Все разошлись, палатка опустела. Туллия удержала Лукрецию и Фульвию при себе.
– Останьтесь здесь ненадолго, побудьте со мною, пока пройдет полночный час, – сказала она. – Поговорим!.. Сегодня отчего-то особенно овладел мной панический страх. Я не хочу быть в этот час одна. – Она всплеснула руками в суеверном ужасе. – О, полночь, полночь! О, как я боюсь этого времени, Фульвия!.. Чу!.. Слышишь?.. Как будто кто-то хохочет далеко отсюда, в лесу или в горах.
– Слышу, – ответила молодая девушка, – но никто там, тетушка, не хохочет.

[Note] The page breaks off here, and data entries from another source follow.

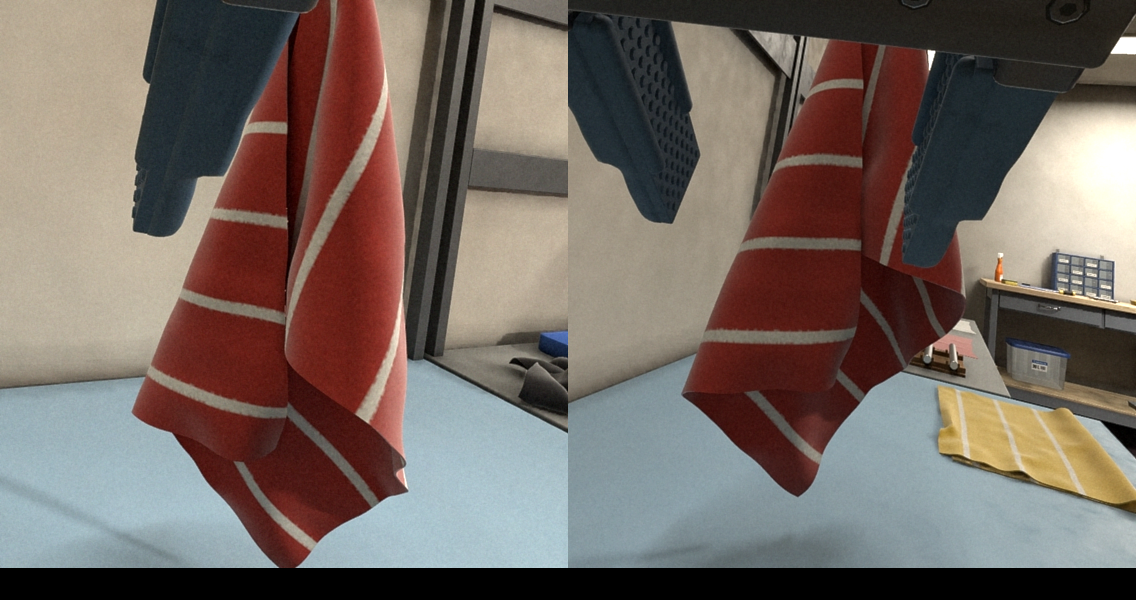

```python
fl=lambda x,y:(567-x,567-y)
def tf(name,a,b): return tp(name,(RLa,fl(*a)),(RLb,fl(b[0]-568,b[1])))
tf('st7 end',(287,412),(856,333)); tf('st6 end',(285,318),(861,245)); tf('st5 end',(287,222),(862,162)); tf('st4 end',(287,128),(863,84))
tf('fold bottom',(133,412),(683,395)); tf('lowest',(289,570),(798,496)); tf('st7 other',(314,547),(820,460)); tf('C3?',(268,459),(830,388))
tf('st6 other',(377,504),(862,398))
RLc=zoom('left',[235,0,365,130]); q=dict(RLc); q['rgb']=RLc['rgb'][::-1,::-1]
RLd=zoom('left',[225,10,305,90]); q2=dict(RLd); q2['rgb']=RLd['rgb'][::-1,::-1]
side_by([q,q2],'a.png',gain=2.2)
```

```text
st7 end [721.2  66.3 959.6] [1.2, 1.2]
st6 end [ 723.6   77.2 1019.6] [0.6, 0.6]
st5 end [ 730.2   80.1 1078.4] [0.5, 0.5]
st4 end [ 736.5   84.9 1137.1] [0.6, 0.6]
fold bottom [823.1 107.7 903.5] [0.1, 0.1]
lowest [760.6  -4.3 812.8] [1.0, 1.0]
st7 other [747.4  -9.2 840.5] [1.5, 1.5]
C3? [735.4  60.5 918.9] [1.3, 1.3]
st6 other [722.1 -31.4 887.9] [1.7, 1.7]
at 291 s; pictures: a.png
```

Это шум воды, в лесу ревет над оврагом водопад.
– Водопад! – повторила Туллия, вздрогнув. – Ужасный звук! Ты знаешь, сколько осужденных я отправила в Аид с той скалы, и вот они, всплывая над трясиной, в полночный час вместе с туманом летают, носятся над местом своей гибели, поют и стонут. Слышишь, Фульвия? Слышишь? Явственно и громко они меня кличут, они меня злодейкой зовут.
– Усни скорее, могучая! – посоветовала Лукреция. – Мы тут посидим.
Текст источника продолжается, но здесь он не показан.